Original Link | Metropolitan Airport News

Julia Lauria-Blum | BY JULIA LAURIA-BLUM | NOVEMBER 14, 2022 | 14 MINS READ

Accessible Services at New York Airports

This October, the Air Carrier Access Act of 1986 (ACAA) celebrated its 36th anniversary. The ACAA (Public Law 99–435) prohibits discrimination against persons with disabilities in commercial air transportation. Airlines are required to provide passengers with disabilities with many types of assistance, including wheelchair or other guided assistance to board, deplane, or connect to another flight, and seating accommodation assistance that meets passenger’s disability-related needs, as well as assistance with the loading and stowing of assistive devices. After a lengthy rulemaking process that included regulatory negotiations involving representatives of the disability community and the airline industry, the U.S. Department of Transportation (USDOT) issued a final ACAA rule in March 1990, which has been amended 15 times by the USDOT to further improve access to transportation facilities and services.

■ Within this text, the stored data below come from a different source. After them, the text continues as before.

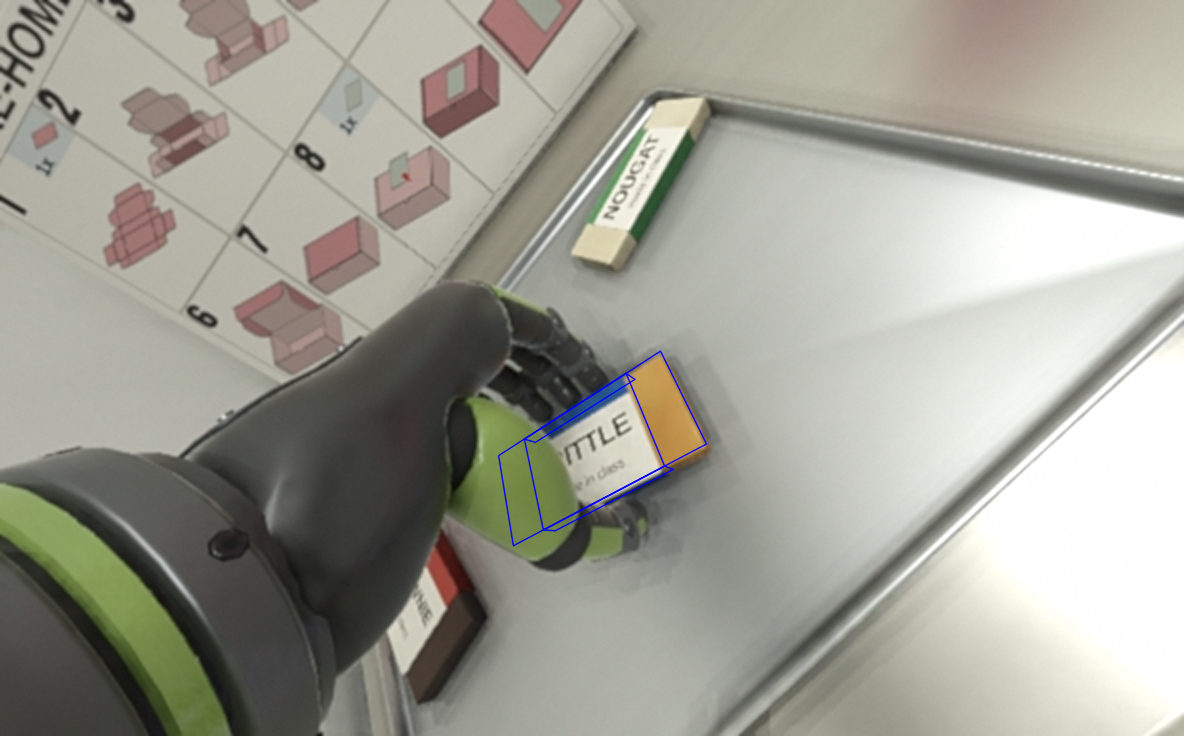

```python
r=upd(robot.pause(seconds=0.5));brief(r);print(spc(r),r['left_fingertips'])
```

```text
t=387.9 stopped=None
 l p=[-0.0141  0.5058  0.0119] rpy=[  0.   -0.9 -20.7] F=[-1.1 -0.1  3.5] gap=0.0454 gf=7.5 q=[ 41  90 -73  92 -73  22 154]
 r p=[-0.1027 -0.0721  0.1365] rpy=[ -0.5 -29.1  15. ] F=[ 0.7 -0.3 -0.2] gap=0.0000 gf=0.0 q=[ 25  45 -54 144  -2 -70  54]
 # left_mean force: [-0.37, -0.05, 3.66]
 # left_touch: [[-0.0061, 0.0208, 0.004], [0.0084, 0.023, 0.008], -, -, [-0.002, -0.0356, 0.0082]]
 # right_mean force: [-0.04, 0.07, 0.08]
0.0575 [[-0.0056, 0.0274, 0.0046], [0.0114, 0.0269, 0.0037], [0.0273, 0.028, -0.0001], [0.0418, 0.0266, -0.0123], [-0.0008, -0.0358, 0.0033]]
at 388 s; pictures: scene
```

The Centers for Disease Control estimates that 61 million adults in the U.S. live with a disability, which includes impairment in mobility, cognition, hearing, vision, independent living, and self-care. 

Air travel for people with disabilities can be exceptionally challenging if airport facilities are not accessible and reasonable accommodations are not made, as in the most recent amendment to the Air Carrier Access Amendments Act (ACAA) of 2021. This bill expands provisions prohibiting discrimination against disabled individuals by an air carrier. Specifically, it lists certain actions that an air carrier must take or may not take concerning a disabled individual. Despite these amendments, people with disabilities, including veterans, continue to experience significant barriers with traveling in air transportation, such as damaged assistive devices; inaccessible aircraft, lavatories, communication media, delayed assistance; the treatment of service animals, inadequate disability cultural competency, and a lack of suitable seating accommodations.